Breastfeeding. There's a whole industry built around it.
I spent most of my pregnancy not worrying about it. I figured the more uptight about breastfeeding I was, the less chance I'd have of doing it successfully. Until today I owned one book on breastfeeding and even that was picked up for me at a yard sale for $.25. I read enough to learn the basics of a "latch" and the theory behind comfortable, safe feedings -- and that was it.
Like so much of the last two weeks, though, breastfeeding has not gone according to any kind of plan. By the time the staff handed me a Stoatling in the hospital, it was almost two whole hours after he was born and the shakes had just barely worn off for me. All I could think about was getting something to drink -- I told the nurse I was ready to drink the ultrasound gel they had in the recovery room, I was that damned thirsty. I wasn't thinking about the "first gaze" moment (Daddy Stoat had that honor), "skin-to-skin" or feeding anything. I'd just been sliced open to have a major organ and seven pounds of baby removed, then been stapled back together. Breastfeeding was emphatically not on my mind.
This being the case, Baby Stoat and I missed what is widely considered to be the golden opportunity to establish a nursing bond. About thirty minutes after birth is when the sucking reflex is strongest and that's when the baby should be, well, sucking -- instead, he was off in the nursery with Daddy while I was focusing on being stapled back together.
The hospital did try. We had a lactation consultant in twice -- even staying an extra day to make it happen -- and every nurse was convinced she would get him "on". Over four days, that was quite a few nurses who really did try, to no avail. Baby Stoat was just not latching. He dropped weight, I started frantically using a breast pump, and my life turned into an endless cycle of wash-pump-feed-wash. I will do anything to keep the Stoatling healthy, but our inability to sync up for breastfeeding just annoyed me. Surely someone, somewhere knew something about how to get around this!

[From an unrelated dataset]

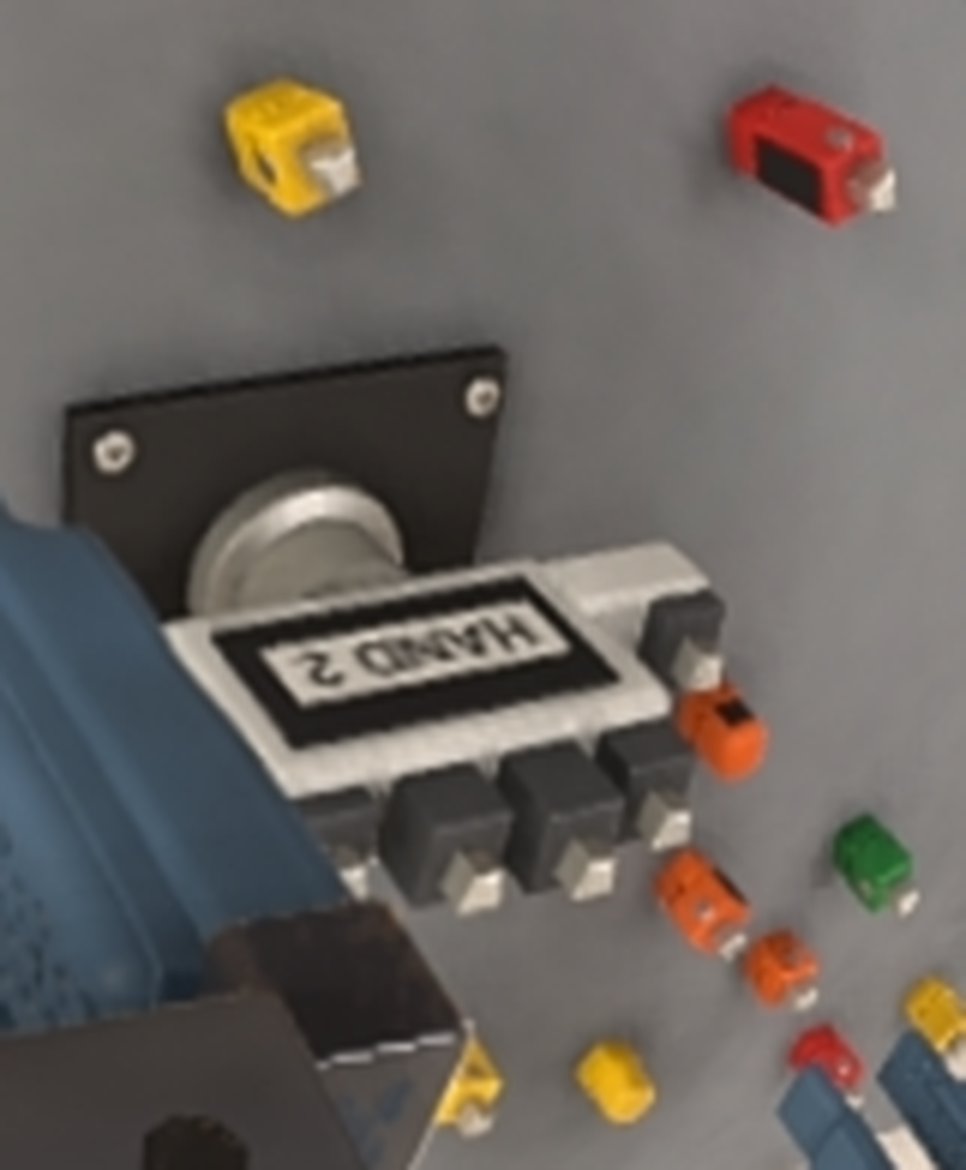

I spoke with his paediatrician, who also happened to be *my* paediatrician as a child, and she gave me a list of private lactation consultants. I went home from the office that day feeling hopeful and chose a few names off of the list to call. After a few non-returned calls, a few flat out "No" answers (we do live quite a ways out from the area where we see the doctor) and admittedly scheduling a few and chickening out, my Google-fu turned up Mahala. Immediately I found the attitude on the website comforting -- I wasn't going to be made to feel guilty about pumping and bottle feeding! -- so I crossed my fingers and hoped for the best as I sent off the contact form.
Diana West called me back and I explained our situation to her over the phone, and was immediately rewarded with a definite positive vibe. I instantly felt a lot better. No way I was going to chicken out this time! If I was going to have a lactation consultant out to my house, best to have it be the woman who literally wrote the book on breast feeding.We scheduled a visit and while there were no promises of miracles, I went into it with high hopes.

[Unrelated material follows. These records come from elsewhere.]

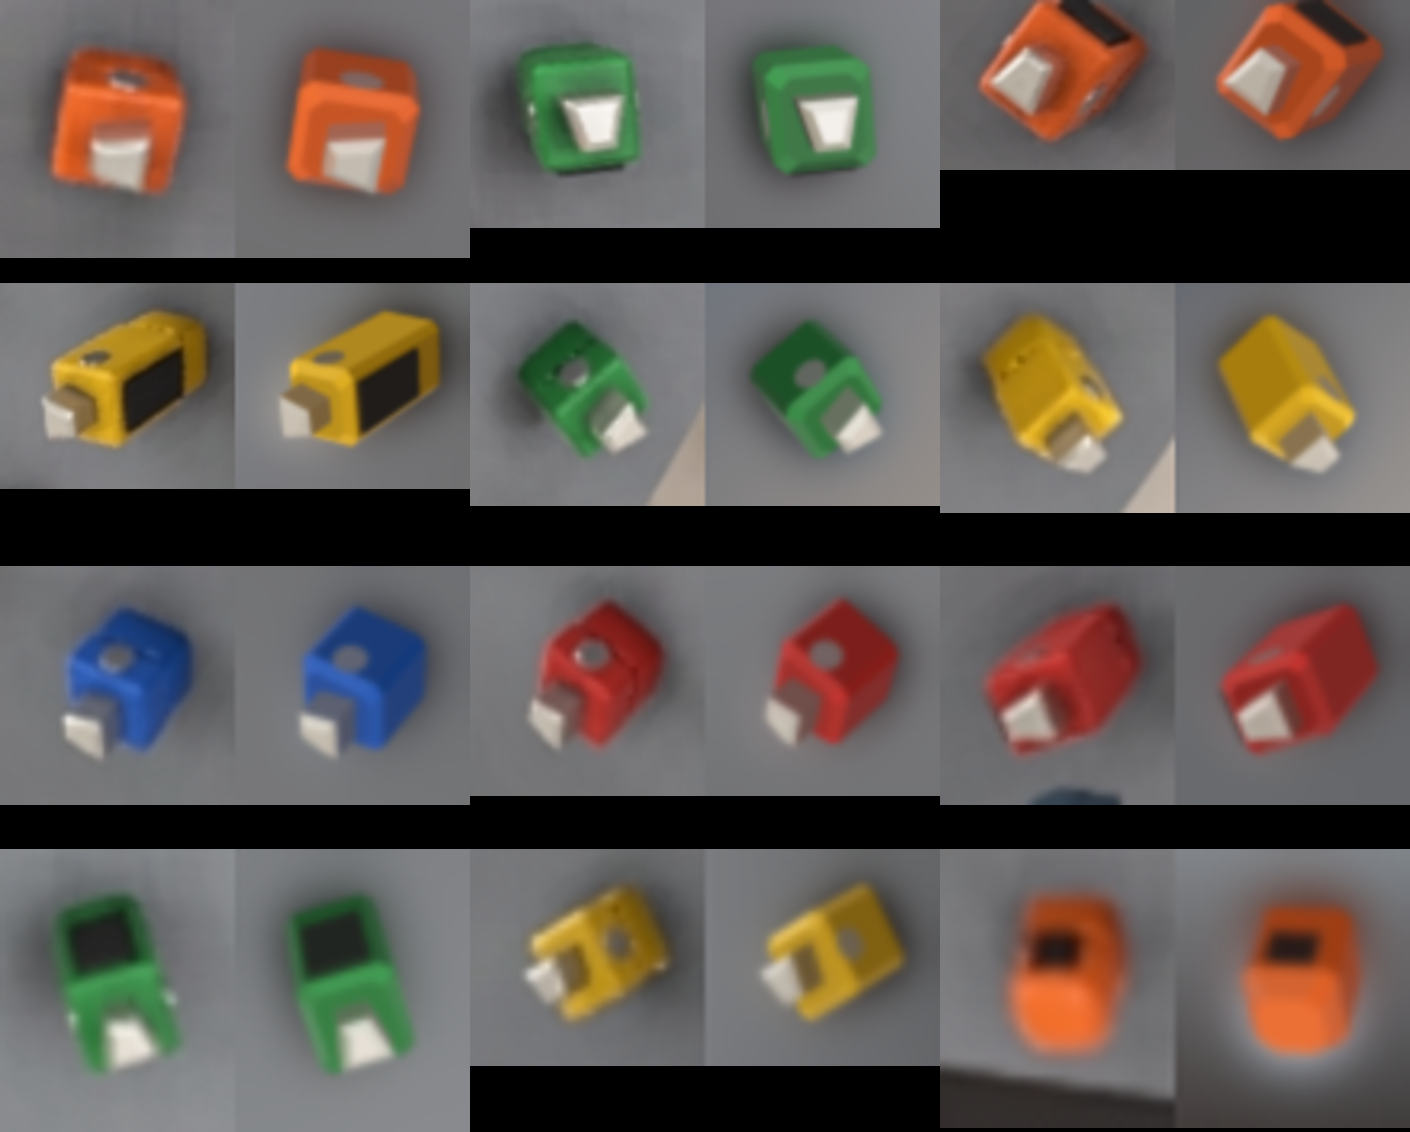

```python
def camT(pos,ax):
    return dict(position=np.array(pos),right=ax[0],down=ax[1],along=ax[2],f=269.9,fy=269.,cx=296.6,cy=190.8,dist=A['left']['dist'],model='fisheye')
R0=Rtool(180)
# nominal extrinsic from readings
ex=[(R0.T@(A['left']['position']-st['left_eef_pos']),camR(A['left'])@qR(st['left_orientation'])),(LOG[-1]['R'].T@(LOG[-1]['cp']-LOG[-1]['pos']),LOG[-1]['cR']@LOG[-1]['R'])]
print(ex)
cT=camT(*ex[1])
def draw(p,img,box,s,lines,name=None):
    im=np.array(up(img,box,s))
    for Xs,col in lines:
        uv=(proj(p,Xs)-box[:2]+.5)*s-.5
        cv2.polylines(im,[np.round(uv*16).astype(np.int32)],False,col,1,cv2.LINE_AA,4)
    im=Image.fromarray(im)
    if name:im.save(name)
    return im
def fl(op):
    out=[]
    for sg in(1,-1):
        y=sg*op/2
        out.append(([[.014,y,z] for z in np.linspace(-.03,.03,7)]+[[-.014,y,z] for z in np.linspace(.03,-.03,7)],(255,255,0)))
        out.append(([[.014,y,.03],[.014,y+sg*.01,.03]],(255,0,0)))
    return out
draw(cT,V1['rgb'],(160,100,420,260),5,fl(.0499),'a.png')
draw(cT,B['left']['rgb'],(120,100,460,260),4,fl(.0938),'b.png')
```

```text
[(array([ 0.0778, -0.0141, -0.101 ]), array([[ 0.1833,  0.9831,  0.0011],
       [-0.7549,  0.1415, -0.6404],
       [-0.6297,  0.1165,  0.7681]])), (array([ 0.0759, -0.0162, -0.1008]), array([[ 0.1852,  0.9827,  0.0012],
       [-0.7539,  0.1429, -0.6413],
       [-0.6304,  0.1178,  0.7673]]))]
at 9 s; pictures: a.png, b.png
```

When Diana showed up at our house today, I was very happy to have her get right down to business, since today is one of those days when I can barely keep up with Baby Stoat's demands -- he's wanted food every hour, on the hour -- and breast feeding at the breast would take back several hours of my own time in pumping and cleaning equipment! She assessed the baby's "suck", and I wasn't entirely surprised with the diagnosis of posterior tongue tie. Several of the nurses at the hospital thought he might be tongue tied and others didn't, so it's not a total shock to hear he has some issues with getting his tongue moving the way it needs to go. It certainly explains the behaviour at the breast -- he roots, he scores, he starts to suck and then despite the fact that by that point there is milk ALL over us (and the chair, the floor, the cats and anything else in the line of fire), he drops off and looks confused. Today's assessment showed us that this is due to his tongue's inability to carry the milk in properly -- hello, explanation! -- and that if we have his frenulum clipped (*sniff* baby's first body mod!) we may well wind up with a happily breastfeeding baby.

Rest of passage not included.